Evaluating Prompt-based Question Answering for Object Prediction in the Open Research Knowledge Graph

Jennifer D'Souza, Moussab Hrou, Sören AUER

There have been many recent investigations into prompt-based training of transformer language models for new text genres in low-resource settings. The prompt-based training approach has been found to be effective in generalizing pre-trained or fine-tuned models for transfer to resource-scarce settings. This work, for the first time, reports results on adopting prompt-based training of transformers for \textit{scholarly knowledge graph object prediction}. The work is unique in the following two main aspects. 1) It deviates from the other works proposing entity and relation extraction pipelines for predicting objects of a scholarly knowledge graph. 2) While other works have tested the method on text genera relatively close to the general knowledge domain, we test the method for a significantly different domain, i.e. scholarly knowledge, in turn testing the linguistic, probabilistic, and factual generalizability of these large-scale transformer models.
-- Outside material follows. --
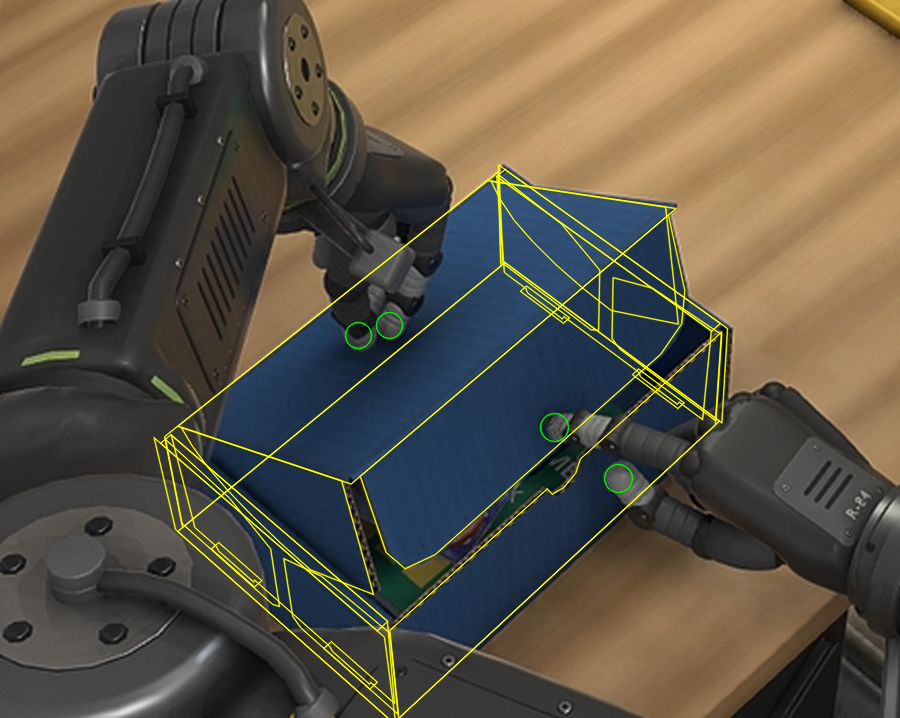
We find that (i) per expectations, transformer models when tested out-of-the-box underperform on a new domain of data, (ii) prompt-based training of the models achieve performance boosts of up to 40\% in a relaxed evaluation setting, and (iii) testing the models on a starkly different domain even with a clever training objective in a low resource setting makes evident the domain knowledge capture gap offering an empirically-verified incentive for investing more attention and resources to the scholarly domain in the context of transformer models.